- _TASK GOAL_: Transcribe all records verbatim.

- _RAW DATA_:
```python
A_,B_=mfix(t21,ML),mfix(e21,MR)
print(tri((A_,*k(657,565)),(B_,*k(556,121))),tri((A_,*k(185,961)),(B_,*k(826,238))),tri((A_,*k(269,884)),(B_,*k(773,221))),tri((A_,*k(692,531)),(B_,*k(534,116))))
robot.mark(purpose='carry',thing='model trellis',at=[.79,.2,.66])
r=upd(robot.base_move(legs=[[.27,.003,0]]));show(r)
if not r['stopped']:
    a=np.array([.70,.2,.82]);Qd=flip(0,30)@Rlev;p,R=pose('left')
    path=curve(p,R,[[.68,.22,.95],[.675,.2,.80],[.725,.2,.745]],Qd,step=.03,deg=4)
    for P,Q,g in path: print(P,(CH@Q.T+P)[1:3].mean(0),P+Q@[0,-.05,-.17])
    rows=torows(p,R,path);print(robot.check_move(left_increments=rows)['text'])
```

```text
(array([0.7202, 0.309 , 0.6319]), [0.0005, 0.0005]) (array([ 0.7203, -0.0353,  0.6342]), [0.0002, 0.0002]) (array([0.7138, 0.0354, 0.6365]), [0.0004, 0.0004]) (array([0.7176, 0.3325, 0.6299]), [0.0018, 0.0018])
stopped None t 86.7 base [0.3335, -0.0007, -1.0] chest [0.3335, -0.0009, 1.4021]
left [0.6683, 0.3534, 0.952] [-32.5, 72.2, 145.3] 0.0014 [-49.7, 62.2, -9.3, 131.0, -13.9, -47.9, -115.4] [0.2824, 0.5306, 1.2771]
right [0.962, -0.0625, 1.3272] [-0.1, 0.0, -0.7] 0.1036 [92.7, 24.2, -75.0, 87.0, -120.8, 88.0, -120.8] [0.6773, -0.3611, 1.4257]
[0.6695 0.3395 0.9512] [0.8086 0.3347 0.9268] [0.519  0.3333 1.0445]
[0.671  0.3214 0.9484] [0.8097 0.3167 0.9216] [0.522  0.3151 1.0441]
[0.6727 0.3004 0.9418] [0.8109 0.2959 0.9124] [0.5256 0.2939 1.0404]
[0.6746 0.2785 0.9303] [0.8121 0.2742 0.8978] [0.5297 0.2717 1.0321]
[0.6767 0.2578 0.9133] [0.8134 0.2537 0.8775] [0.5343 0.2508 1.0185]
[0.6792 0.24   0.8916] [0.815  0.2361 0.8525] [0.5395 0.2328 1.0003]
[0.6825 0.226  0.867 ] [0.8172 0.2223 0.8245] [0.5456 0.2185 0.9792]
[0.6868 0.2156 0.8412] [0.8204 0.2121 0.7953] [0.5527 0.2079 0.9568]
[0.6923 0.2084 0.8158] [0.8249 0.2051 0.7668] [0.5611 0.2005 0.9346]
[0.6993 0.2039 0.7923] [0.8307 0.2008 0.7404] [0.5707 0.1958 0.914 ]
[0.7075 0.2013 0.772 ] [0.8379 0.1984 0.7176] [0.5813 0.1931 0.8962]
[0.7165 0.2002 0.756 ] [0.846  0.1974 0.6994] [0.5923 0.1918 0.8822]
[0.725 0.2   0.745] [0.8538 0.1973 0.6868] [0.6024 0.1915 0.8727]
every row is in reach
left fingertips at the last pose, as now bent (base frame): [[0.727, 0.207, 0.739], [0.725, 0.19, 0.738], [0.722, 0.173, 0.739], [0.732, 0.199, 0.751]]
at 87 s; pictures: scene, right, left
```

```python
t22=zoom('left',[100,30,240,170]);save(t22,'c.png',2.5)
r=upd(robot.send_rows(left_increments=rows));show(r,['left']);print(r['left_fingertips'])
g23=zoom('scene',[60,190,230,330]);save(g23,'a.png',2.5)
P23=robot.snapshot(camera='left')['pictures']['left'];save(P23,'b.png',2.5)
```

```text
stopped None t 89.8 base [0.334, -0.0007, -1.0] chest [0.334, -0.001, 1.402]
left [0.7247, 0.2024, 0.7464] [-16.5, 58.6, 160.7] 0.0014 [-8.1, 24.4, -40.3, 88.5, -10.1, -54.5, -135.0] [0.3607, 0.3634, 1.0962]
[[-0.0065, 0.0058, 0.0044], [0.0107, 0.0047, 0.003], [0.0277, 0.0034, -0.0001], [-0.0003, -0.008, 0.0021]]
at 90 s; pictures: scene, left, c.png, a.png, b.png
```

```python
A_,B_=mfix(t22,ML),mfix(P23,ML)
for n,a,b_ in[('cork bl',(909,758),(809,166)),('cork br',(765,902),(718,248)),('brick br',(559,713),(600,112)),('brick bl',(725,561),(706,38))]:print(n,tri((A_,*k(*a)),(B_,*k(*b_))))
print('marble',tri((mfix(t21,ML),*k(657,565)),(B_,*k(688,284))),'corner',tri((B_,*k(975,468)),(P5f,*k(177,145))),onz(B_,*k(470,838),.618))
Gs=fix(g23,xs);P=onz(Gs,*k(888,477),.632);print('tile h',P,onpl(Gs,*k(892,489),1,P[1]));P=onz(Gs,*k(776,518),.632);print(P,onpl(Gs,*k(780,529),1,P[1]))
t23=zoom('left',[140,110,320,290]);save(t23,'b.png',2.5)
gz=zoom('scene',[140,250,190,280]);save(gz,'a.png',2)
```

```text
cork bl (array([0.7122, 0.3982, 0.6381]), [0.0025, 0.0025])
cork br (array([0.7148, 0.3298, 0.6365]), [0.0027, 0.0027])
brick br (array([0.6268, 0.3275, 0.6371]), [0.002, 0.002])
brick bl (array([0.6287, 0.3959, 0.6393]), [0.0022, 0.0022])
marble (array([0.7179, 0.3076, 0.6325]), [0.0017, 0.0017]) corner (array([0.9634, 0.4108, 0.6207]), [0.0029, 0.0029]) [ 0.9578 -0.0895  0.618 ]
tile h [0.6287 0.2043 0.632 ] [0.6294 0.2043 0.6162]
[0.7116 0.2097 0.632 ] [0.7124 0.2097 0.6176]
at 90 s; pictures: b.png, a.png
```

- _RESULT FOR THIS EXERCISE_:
```python
A_,B_=mfix(t21,ML),mfix(e21,MR)
print(tri((A_,*k(657,565)),(B_,*k(556,121))),tri((A_,*k(185,961)),(B_,*k(826,238))),tri((A_,*k(269,884)),(B_,*k(773,221))),tri((A_,*k(692,531)),(B_,*k(534,116))))
robot.mark(purpose='carry',thing='model trellis',at=[.79,.2,.66])
r=upd(robot.base_move(legs=[[.27,.003,0]]));show(r)
if not r['stopped']:
    a=np.array([.70,.2,.82]);Qd=flip(0,30)@Rlev;p,R=pose('left')
    path=curve(p,R,[[.68,.22,.95],[.675,.2,.80],[.725,.2,.745]],Qd,step=.03,deg=4)
    for P,Q,g in path: print(P,(CH@Q.T+P)[1:3].mean(0),P+Q@[0,-.05,-.17])
    rows=torows(p,R,path);print(robot.check_move(left_increments=rows)['text'])
```

```text
(array([0.7202, 0.309 , 0.6319]), [0.0005, 0.0005]) (array([ 0.7203, -0.0353,  0.6342]), [0.0002, 0.0002]) (array([0.7138, 0.0354, 0.6365]), [0.0004, 0.0004]) (array([0.7176, 0.3325, 0.6299]), [0.0018, 0.0018])
stopped None t 86.7 base [0.3335, -0.0007, -1.0] chest [0.3335, -0.0009, 1.4021]
left [0.6683, 0.3534, 0.952] [-32.5, 72.2, 145.3] 0.0014 [-49.7, 62.2, -9.3, 131.0, -13.9, -47.9, -115.4] [0.2824, 0.5306, 1.2771]
right [0.962, -0.0625, 1.3272] [-0.1, 0.0, -0.7] 0.1036 [92.7, 24.2, -75.0, 87.0, -120.8, 88.0, -120.8] [0.6773, -0.3611, 1.4257]
[0.6695 0.3395 0.9512] [0.8086 0.3347 0.9268] [0.519  0.3333 1.0445]
[0.671  0.3214 0.9484] [0.8097 0.3167 0.9216] [0.522  0.3151 1.0441]
[0.6727 0.3004 0.9418] [0.8109 0.2959 0.9124] [0.5256 0.2939 1.0404]
[0.6746 0.2785 0.9303] [0.8121 0.2742 0.8978] [0.5297 0.2717 1.0321]
[0.6767 0.2578 0.9133] [0.8134 0.2537 0.8775] [0.5343 0.2508 1.0185]
[0.6792 0.24   0.8916] [0.815  0.2361 0.8525] [0.5395 0.2328 1.0003]
[0.6825 0.226  0.867 ] [0.8172 0.2223 0.8245] [0.5456 0.2185 0.9792]
[0.6868 0.2156 0.8412] [0.8204 0.2121 0.7953] [0.5527 0.2079 0.9568]
[0.6923 0.2084 0.8158] [0.8249 0.2051 0.7668] [0.5611 0.2005 0.9346]
[0.6993 0.2039 0.7923] [0.8307 0.2008 0.7404] [0.5707 0.1958 0.914 ]
[0.7075 0.2013 0.772 ] [0.8379 0.1984 0.7176] [0.5813 0.1931 0.8962]
[0.7165 0.2002 0.756 ] [0.846  0.1974 0.6994] [0.5923 0.1918 0.8822]
[0.725 0.2   0.745] [0.8538 0.1973 0.6868] [0.6024 0.1915 0.8727]
every row is in reach
left fingertips at the last pose, as now bent (base frame): [[0.727, 0.207, 0.739], [0.725, 0.19, 0.738], [0.722, 0.173, 0.739], [0.732, 0.199, 0.751]]
at 87 s; pictures: scene, right, left
```

```python
t22=zoom('left',[100,30,240,170]);save(t22,'c.png',2.5)
r=upd(robot.send_rows(left_increments=rows));show(r,['left']);print(r['left_fingertips'])
g23=zoom('scene',[60,190,230,330]);save(g23,'a.png',2.5)
P23=robot.snapshot(camera='left')['pictures']['left'];save(P23,'b.png',2.5)
```

```text
stopped None t 89.8 base [0.334, -0.0007, -1.0] chest [0.334, -0.001, 1.402]
left [0.7247, 0.2024, 0.7464] [-16.5, 58.6, 160.7] 0.0014 [-8.1, 24.4, -40.3, 88.5, -10.1, -54.5, -135.0] [0.3607, 0.3634, 1.0962]
[[-0.0065, 0.0058, 0.0044], [0.0107, 0.0047, 0.003], [0.0277, 0.0034, -0.0001], [-0.0003, -0.008, 0.0021]]
at 90 s; pictures: scene, left, c.png, a.png, b.png
```

```python
A_,B_=mfix(t22,ML),mfix(P23,ML)
for n,a,b_ in[('cork bl',(909,758),(809,166)),('cork br',(765,902),(718,248)),('brick br',(559,713),(600,112)),('brick bl',(725,561),(706,38))]:print(n,tri((A_,*k(*a)),(B_,*k(*b_))))
print('marble',tri((mfix(t21,ML),*k(657,565)),(B_,*k(688,284))),'corner',tri((B_,*k(975,468)),(P5f,*k(177,145))),onz(B_,*k(470,838),.618))
Gs=fix(g23,xs);P=onz(Gs,*k(888,477),.632);print('tile h',P,onpl(Gs,*k(892,489),1,P[1]));P=onz(Gs,*k(776,518),.632);print(P,onpl(Gs,*k(780,529),1,P[1]))
t23=zoom('left',[140,110,320,290]);save(t23,'b.png',2.5)
gz=zoom('scene',[140,250,190,280]);save(gz,'a.png',2)
```

```text
cork bl (array([0.7122, 0.3982, 0.6381]), [0.0025, 0.0025])
cork br (array([0.7148, 0.3298, 0.6365]), [0.0027, 0.0027])
brick br (array([0.6268, 0.3275, 0.6371]), [0.002, 0.002])
brick bl (array([0.6287, 0.3959, 0.6393]), [0.0022, 0.0022])
marble (array([0.7179, 0.3076, 0.6325]), [0.0017, 0.0017]) corner (array([0.9634, 0.4108, 0.6207]), [0.0029, 0.0029]) [ 0.9578 -0.0895  0.618 ]
tile h [0.6287 0.2043 0.632 ] [0.6294 0.2043 0.6162]
[0.7116 0.2097 0.632 ] [0.7124 0.2097 0.6176]
at 90 s; pictures: b.png, a.png
```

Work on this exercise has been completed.